Erasmo, você partiu já meio mês. A minha dor, no entanto, ainda é a do primeiro minuto — normal com aqueles que a gente considera “irmão camarada”, não é mesmo? Para você não há mais o escorrer do tempo, essa doida e doída noção de tempo da qual não podemos fugir — você transcendeu, como maravilhosamente declarou a sua Fernanda Passos. Pois bem, cá fiquei eu.
E, para te homenagear em minha solidão, escrevi: fim de festa resta, em cada aresta, este ou esta, nesta, resto eu.

Criança, eu contava as horas da semana (pois é, sempre a marcação do tempo) para que chegassem as “nossas tardes de domingo”. Roberto, Wanderléa, você, Wanderley Cardoso, Martinha, Ronnie Cord e mais gente boa a caber em “O calhambeque”. Ao te ver, eu sentia ter um amigo que bastaria dar um passo para sair da televisão e pisar a minha casa — antigo televisor Philco, tipo móvel de sala, um dos primeiros com controle remoto, barulhento para mudar de canal, mas chique demais.

A sua cara de mau, para festa e delírio das moças, jamais me convenceu. Eu, mesmo criança, já intuía que tudo isso fazia parte de um truque da indústria cultural – claro que essa expressão, indústria cultural, só soube dela muito tempo depois, na Faculdade de Sociologia da Universidade de São Paulo. De volta à infância, meus pais conversavam sobre os “tempos (de novo o tempo) que não iam bem”. Logo veio o AI-5 da ditadura militar que afogou o Brasil no sangue de tantos torturados e mortos. Eu ingressei na adolescência e você foi um dos esteios do meu refletir que o Brasil mantinha a duras penas uma franja de delicadeza: você era essa delicadeza, delicadeza que me energizava contra os ditadores. O Brasil dos anos dourados se despedaçava, mas você, Erasmo, me fazia lutar – sobretudo devido à sua íntegra conduta de pessoa humana e seu excelente caráter.

Erasmo, para te homenagear, escrevi: fim de festa resta, em cada aresta, este ou esta, nesta resto eu

Alguns chamavam a sua turma do rock de “politicamente alienada”. Bobagem: quando houve a diáspora, Caetano Veloso exilado em Londres, Roberto foi quem teve a coragem de visitá-lo. De retorno ao Brasil, o homenageou com Debaixo dos caracóis dos seus cabelos – coisa de gênio, uma pancada nos ditadores e os censores nem perceberam.
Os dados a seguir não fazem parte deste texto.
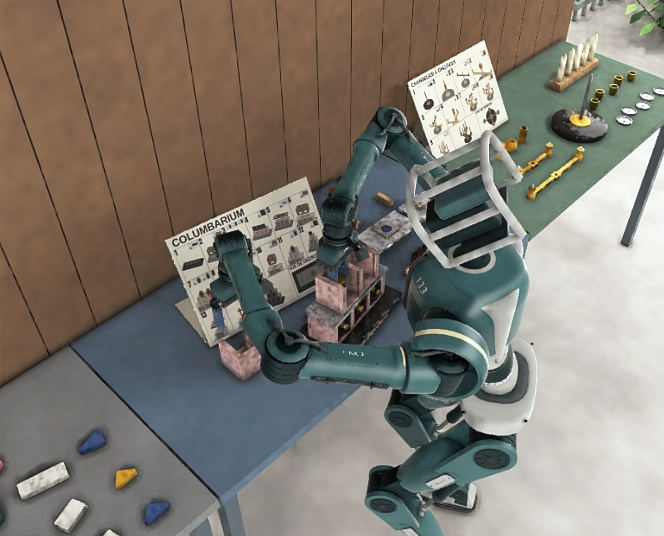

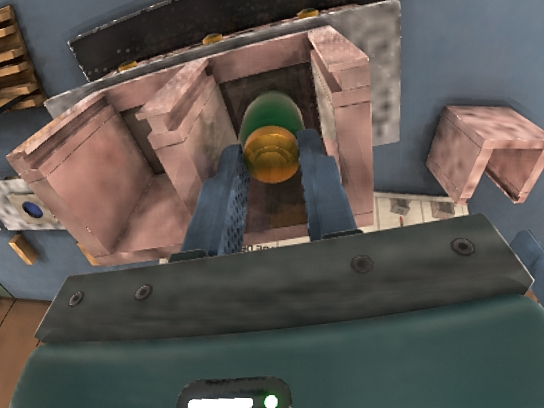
Lutei contra a ditadura em assembleias estudantis, lutei com livros e passeatas, lutei visitando presos políticos, denunciando tortura, derrubando soldados dos cavalos que eram lançados contra nós nas manifestações. Você, Erasmo, lutou com a sua arte de abrir a garganta, já nos ensinando sobre igualdade de gênero e democracia social e racial. O meu televisor Philco o tempo o desandou. Já você seguirá inteiro eternamente.